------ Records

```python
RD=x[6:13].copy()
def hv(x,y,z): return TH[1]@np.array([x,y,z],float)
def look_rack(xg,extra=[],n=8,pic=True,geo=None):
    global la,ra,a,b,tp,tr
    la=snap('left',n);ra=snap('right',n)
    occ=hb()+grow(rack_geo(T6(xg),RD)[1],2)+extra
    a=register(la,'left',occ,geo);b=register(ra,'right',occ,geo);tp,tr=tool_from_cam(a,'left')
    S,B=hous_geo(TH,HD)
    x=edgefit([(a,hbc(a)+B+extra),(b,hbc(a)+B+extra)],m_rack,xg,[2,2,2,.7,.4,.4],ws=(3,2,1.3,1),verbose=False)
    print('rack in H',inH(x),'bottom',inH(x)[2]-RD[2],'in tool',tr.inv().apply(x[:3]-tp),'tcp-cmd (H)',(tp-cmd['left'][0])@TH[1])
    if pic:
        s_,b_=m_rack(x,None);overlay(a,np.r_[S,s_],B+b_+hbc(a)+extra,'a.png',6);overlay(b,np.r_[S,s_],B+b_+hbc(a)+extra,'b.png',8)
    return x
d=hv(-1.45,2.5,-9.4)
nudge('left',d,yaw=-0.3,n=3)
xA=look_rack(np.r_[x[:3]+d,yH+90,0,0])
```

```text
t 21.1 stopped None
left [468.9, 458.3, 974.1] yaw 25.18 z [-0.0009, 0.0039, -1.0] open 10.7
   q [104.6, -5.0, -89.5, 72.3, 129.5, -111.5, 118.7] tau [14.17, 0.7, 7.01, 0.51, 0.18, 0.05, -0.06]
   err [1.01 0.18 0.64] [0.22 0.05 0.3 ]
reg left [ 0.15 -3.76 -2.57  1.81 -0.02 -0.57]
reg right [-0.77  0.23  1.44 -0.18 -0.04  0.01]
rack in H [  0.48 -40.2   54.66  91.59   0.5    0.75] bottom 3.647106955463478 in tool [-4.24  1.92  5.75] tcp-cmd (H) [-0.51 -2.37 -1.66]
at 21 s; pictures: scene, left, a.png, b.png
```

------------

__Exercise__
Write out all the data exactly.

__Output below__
```python
RD=x[6:13].copy()
def hv(x,y,z): return TH[1]@np.array([x,y,z],float)
def look_rack(xg,extra=[],n=8,pic=True,geo=None):
    global la,ra,a,b,tp,tr
    la=snap('left',n);ra=snap('right',n)
    occ=hb()+grow(rack_geo(T6(xg),RD)[1],2)+extra
    a=register(la,'left',occ,geo);b=register(ra,'right',occ,geo);tp,tr=tool_from_cam(a,'left')
    S,B=hous_geo(TH,HD)
    x=edgefit([(a,hbc(a)+B+extra),(b,hbc(a)+B+extra)],m_rack,xg,[2,2,2,.7,.4,.4],ws=(3,2,1.3,1),verbose=False)
    print('rack in H',inH(x),'bottom',inH(x)[2]-RD[2],'in tool',tr.inv().apply(x[:3]-tp),'tcp-cmd (H)',(tp-cmd['left'][0])@TH[1])
    if pic:
        s_,b_=m_rack(x,None);overlay(a,np.r_[S,s_],B+b_+hbc(a)+extra,'a.png',6);overlay(b,np.r_[S,s_],B+b_+hbc(a)+extra,'b.png',8)
    return x
d=hv(-1.45,2.5,-9.4)
nudge('left',d,yaw=-0.3,n=3)
xA=look_rack(np.r_[x[:3]+d,yH+90,0,0])
```

```text
t 21.1 stopped None
left [468.9, 458.3, 974.1] yaw 25.18 z [-0.0009, 0.0039, -1.0] open 10.7
   q [104.6, -5.0, -89.5, 72.3, 129.5, -111.5, 118.7] tau [14.17, 0.7, 7.01, 0.51, 0.18, 0.05, -0.06]
   err [1.01 0.18 0.64] [0.22 0.05 0.3 ]
reg left [ 0.15 -3.76 -2.57  1.81 -0.02 -0.57]
reg right [-0.77  0.23  1.44 -0.18 -0.04  0.01]
rack in H [  0.48 -40.2   54.66  91.59   0.5    0.75] bottom 3.647106955463478 in tool [-4.24  1.92  5.75] tcp-cmd (H) [-0.51 -2.37 -1.66]
at 21 s; pictures: scene, left, a.png, b.png
```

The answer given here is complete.